Other things I really, really want to happen but am not sure should be considered absolutely essential:
- EVERY BIRTHING PARENT be given the option to be listed as “Parent”, “Mother” or “Father” on their child’s birth certificate (currently you have to be a “Mother” if you give birth, even if you are legally male). Same for the other parent.
- Any adult of any gender(s) be legally able to marry any other non-related adult regardless of their gender(s). This would require significant changes to the Marriage (Same Sex Couples) Act which long time readers will know I advocated for *before that bill was passed*. Unfortunately, the Act doubles down on making marriage gendered and essentially created “ManWithWoman Marriage” and “Same Sex Couple Marriage” as two different, still separate institutions.

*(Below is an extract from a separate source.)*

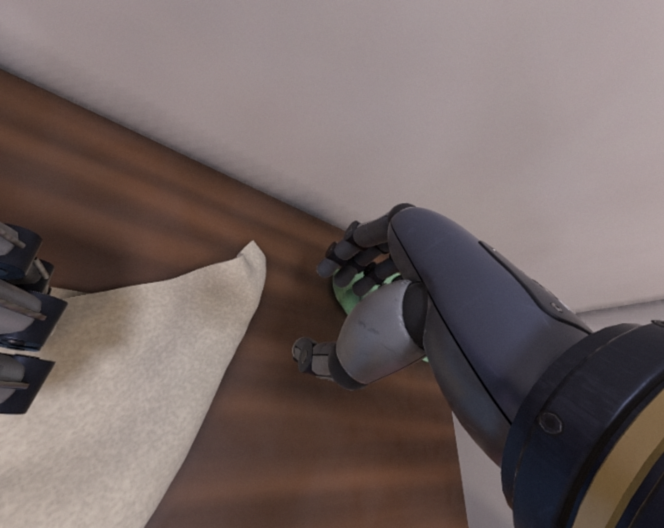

- Phasing out recording sex at birth in the first place. This would really, really solve a lot of problems for everyone and one state or another is going to have to go first. If we stopped assigning people legal genders, we’d eventually no longer need to have structures in place to update those genders. People would have genders in the same way they currently have races and religions – by ticking boxes on the census and on equality monitoring forms without anyone telling them they’re wrong if one year they start to tick a different box.

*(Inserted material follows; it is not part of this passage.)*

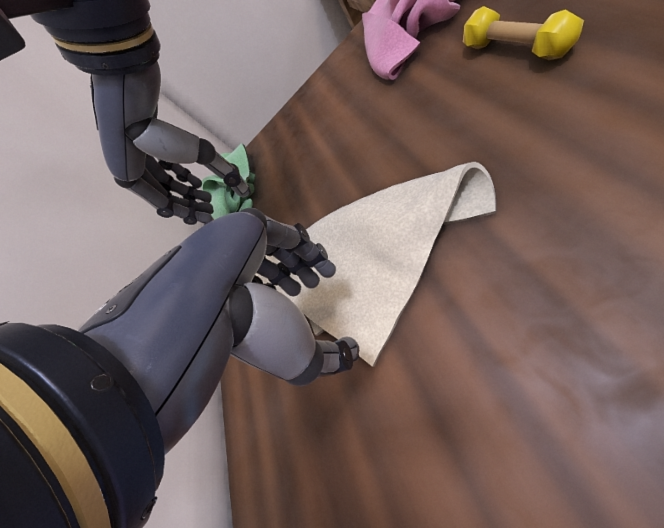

- No step between “Fill in this form” and “Get your records updated”. Currently you have to wait to receive your Gender Recognition Certificate and then use that to get a new birth certificate. That doesn’t seem at all necessary and has lead to a lot of orgs demanding (illegally) to see your GRC before they’ll update your gender records
- Give all trans people the protection of privacy that GRCs are supposed to give to just some of us. If it’s against the law to out some of us as trans, it should be for all of us with or without a piece of paper
- Honestly I wish they would fire every single person in the civil service who came up with the Spousal Veto
- Updating your gender to no longer be considered grounds for divorce (and preferably for the UK to get “no fault” divorce already) or grounds for a celebrant to refuse to marry someone
Please think about how much the current system must suck if I can put some of this stuff into “Nice to have” instead of “absolutely essential”. Some of those could easily go into “Absolutely Essential” and that’s where some other people are going to want to put them. Other people are likely going to look at my list of “Absolutely Necessary and Non-Negotiable” and think “We’re never actually going to get all of that” and will demand the much less they feel we’re actually likely to get. If you are that way inclined, please don’t. Please don’t drop trans children’s or nonbinary trans people’s needs so that binary trans adults might get ours. Please don’t settle for a system that’s LESS traumatic rather than one that’s NOT traumatic or one where fewer people get a say on your gender but you still don’t get to assert it yourself.
We might not get the sort of system I’m asking for but if we don’t AIM to get a radical, self-definition only, updates to certificates etc on demand for everyone, no fucking secret list of trans people, all genders and all ages system then we will guarantee that we don’t get one. Aim for the best not what you think you can get away with. Please.
There’s a consultation coming up. We’re not sure when yet. When it does, please, please make all of these demands as clearly as you can. Our genders are ours and the government has no right to dictate them to us.
And I really think I’d like to get married without misgendering myself. Please, I need your help to make that even possible.